Comment comptez-vous y parvenir?

Pour briser le mur du silence, il faut informer. Parce que vous savez, il y a beaucoup de femmes qui ne savent pas qu’elles ont le choix, qui ne savent pas qu’elles peuvent dire ‘’non’’. Et même si elles étaient informées qu’on pouvait dire ‘’non’’, parfois , tout simplement, leur situation financière, leur situation de totale dépendance financière et matérielle vis-à-vis de la personne qui est l’auteur des violences qu’elles subissent, fait qu’elle n’ont pas le choix qu’ont les femmes qui sont plus autonomes financièrement. Donc, veiller à ce qu’il soit porté assistance à ce genre de victimes fait partie des missions qui sont assignées à l’institut. Je ne doute pas que la présidente de l’Institut aux côtés de laquelle je vais travailler, je ne doute pas que nos compétences et nos volontés conjuguées ne parviendraient pas à trouver par ailleurs au sein des communautés les remèdes à cette situation. Vous savez, les agents de changement, les leviers qu’on peut pousser au sein des communautés existent. Il y a toujours des femmes et des hommes qui sont au sein des sociétés, les bonnes personnes avec lesquelles on peut être connectées pour obtenir des transformations sociales. Ces personnes-là, je crois que nous devons apprendre à les rechercher, parce que ce sont elles qui peuvent porter le message des lois. Ce sont ces personnes qui peuvent nous aider à porter le message des lois dans un langage auquel s’identifient également les communautés dans nos contrées les plus reculées. Donc, je reste vraiment très optimiste. Nous avons un outil institutionnel qui va être doté de capacités qui nous permettront une prise en charge qui prévient, qui accompagne quand ça arrive et qui fait en sorte qu’on n’en garde pas des séquelles définitives.
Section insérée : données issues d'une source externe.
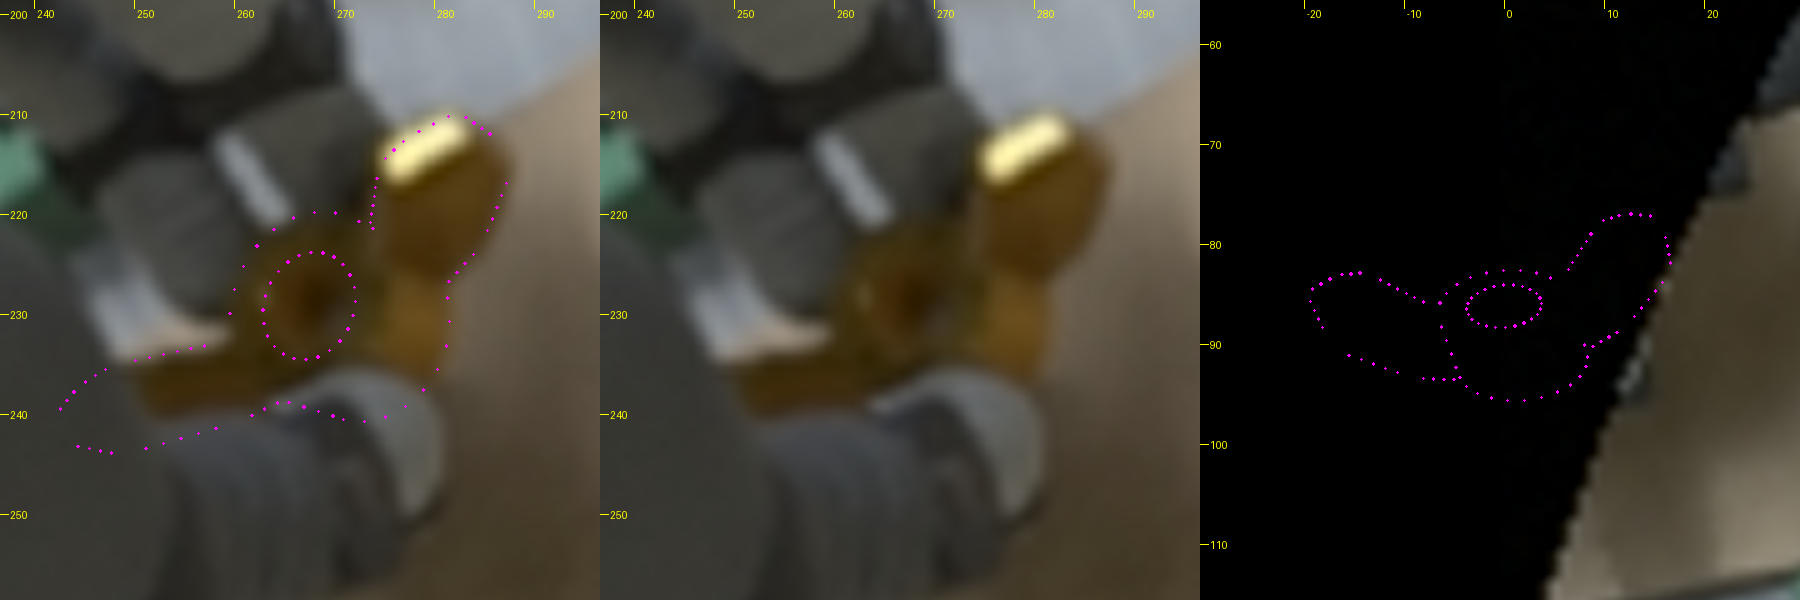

Un mot pour conclure cet entretien

Nous sommes sur le bon chemin. La machine est en train de se mettre en branle. Nous avons attendu longtemps un certain nombre de choses. Et nous voyons se poser petit à petit les puzzles des voies qui nous permettront vraiment d’arriver à assurer autant que possible une protection et un accompagnement dans les discriminations que subissent les femmes et les filles, dans les violences qui sont perpétrées à leur endroit. Je voudrais aussi rassurer que cette machine institutionnelle, une machine juridique, une machine sociale, qui va être une machine psycho-sociale… n’est pas dirigée contre les hommes. Ça aussi je voudrais le dire. La marche vers cette transformation sociale, ce changement des mentalités ne se fera pas sans l’intégration des hommes dans la machine de l’accompagnement, de la prévention, de la mutation progressive de l’Etat dans lequel nous sommes aujourd’hui parce que les  filles d’aujourd’hui sont les femmes de demain. Voyez le nombre de filles dont l’avenir est hypothéqué. Je ne pense pas que ça laisse les hommes indifférents. Et donc, ça se fera avec la société, avec toutes les personnes qui composent la société dans leur diversité et dans leur complémentarité. C’est quelque chose de bien qui nous arrive à nous tous.